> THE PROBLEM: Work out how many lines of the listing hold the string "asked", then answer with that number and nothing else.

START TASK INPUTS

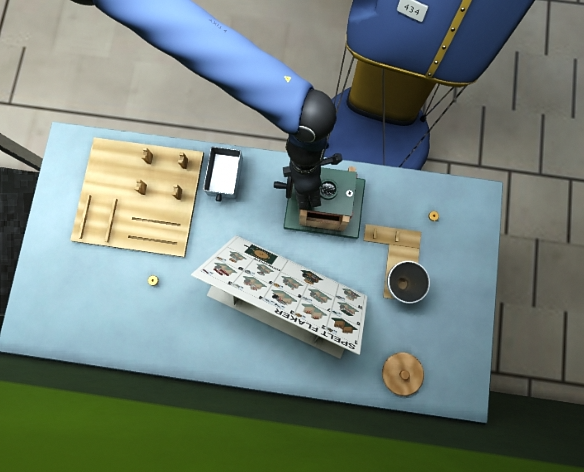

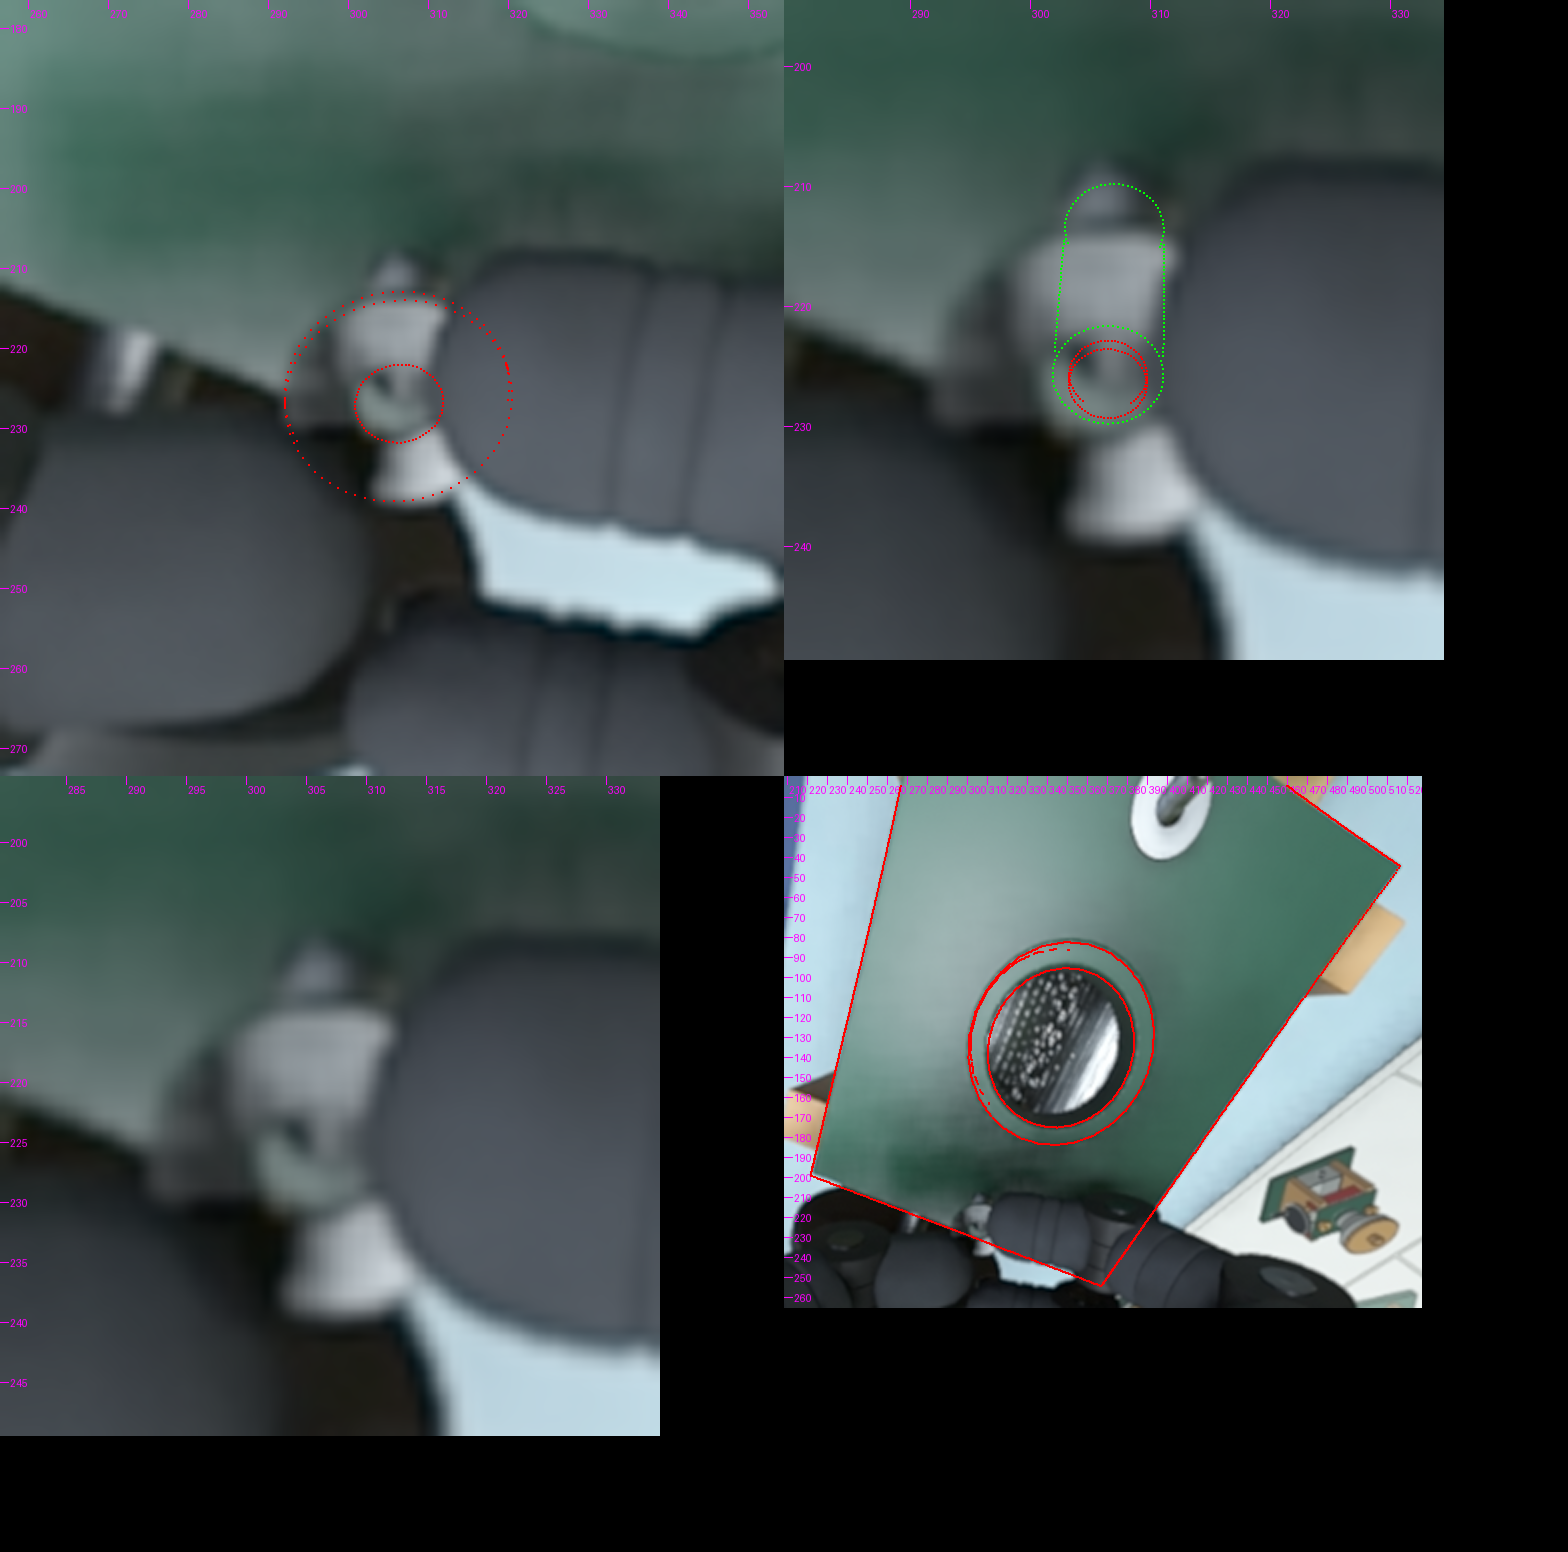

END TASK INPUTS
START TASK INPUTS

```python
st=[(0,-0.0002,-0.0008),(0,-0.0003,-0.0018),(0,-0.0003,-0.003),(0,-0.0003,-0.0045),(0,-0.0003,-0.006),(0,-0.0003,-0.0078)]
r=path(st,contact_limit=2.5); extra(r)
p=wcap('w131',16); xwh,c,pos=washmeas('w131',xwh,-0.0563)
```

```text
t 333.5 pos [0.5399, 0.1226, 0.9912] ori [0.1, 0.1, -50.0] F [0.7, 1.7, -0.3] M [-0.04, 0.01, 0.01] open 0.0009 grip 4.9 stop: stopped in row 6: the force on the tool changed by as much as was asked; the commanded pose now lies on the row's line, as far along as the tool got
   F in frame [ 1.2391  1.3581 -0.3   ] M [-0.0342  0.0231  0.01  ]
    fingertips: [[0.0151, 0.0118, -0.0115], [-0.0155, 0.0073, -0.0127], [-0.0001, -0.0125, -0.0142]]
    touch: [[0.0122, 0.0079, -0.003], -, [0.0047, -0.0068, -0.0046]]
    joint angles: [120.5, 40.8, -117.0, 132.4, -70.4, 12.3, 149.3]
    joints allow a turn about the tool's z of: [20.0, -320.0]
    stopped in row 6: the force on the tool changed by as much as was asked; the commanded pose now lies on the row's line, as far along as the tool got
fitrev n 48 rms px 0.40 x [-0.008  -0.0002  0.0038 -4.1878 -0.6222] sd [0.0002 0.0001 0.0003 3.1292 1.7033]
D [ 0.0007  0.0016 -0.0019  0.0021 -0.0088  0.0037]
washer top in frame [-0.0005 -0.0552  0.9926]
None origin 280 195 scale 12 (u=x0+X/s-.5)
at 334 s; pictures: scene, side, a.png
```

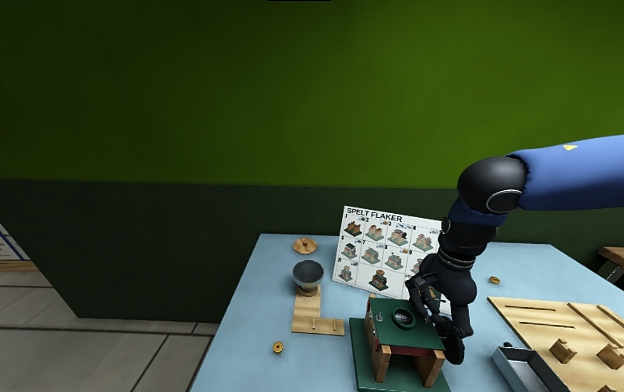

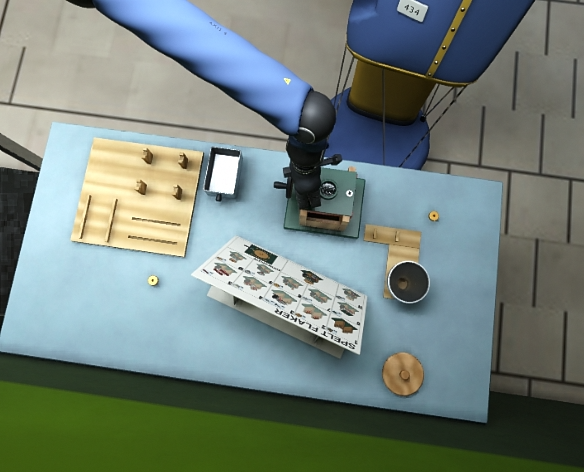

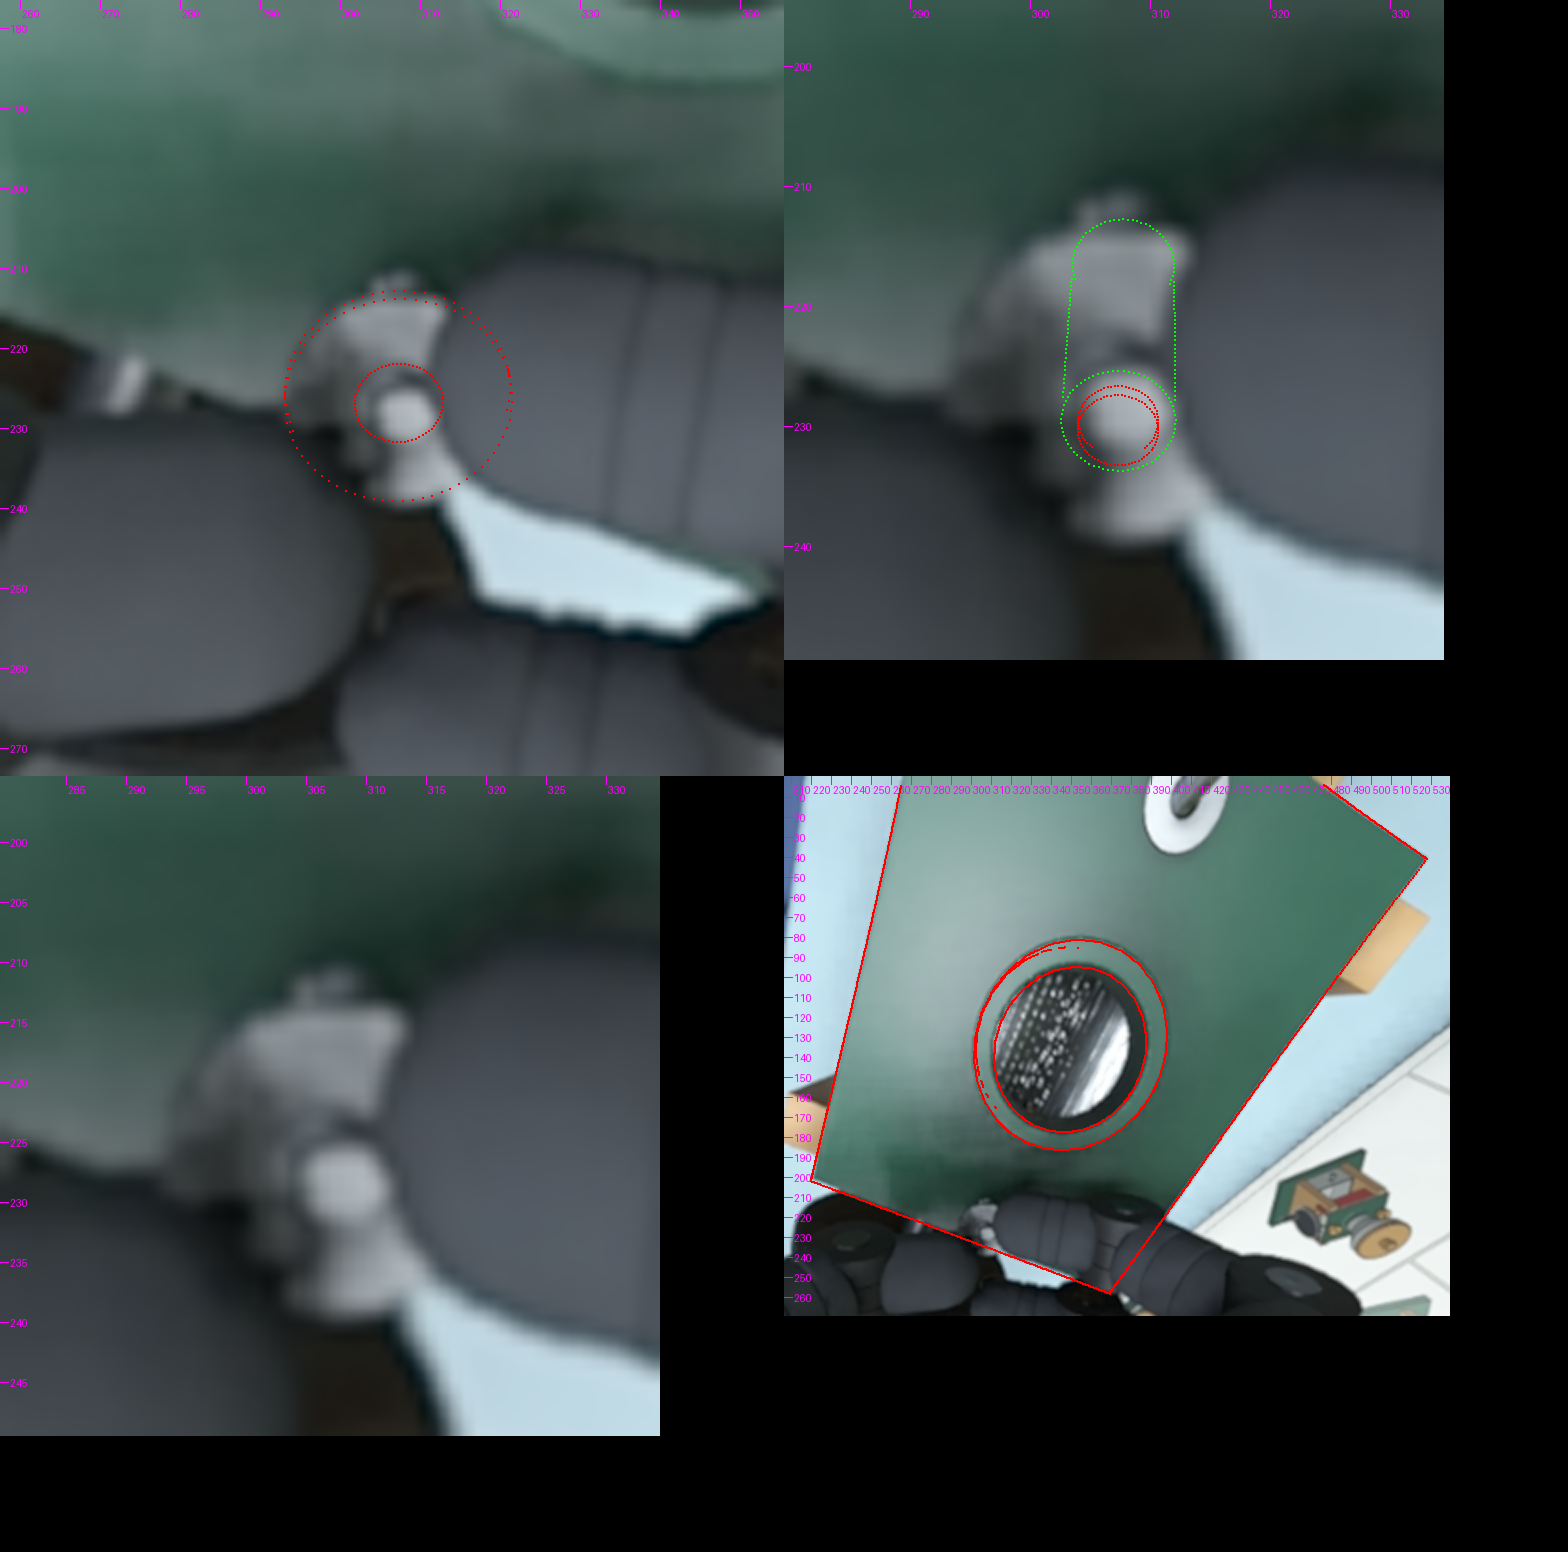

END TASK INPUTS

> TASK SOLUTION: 2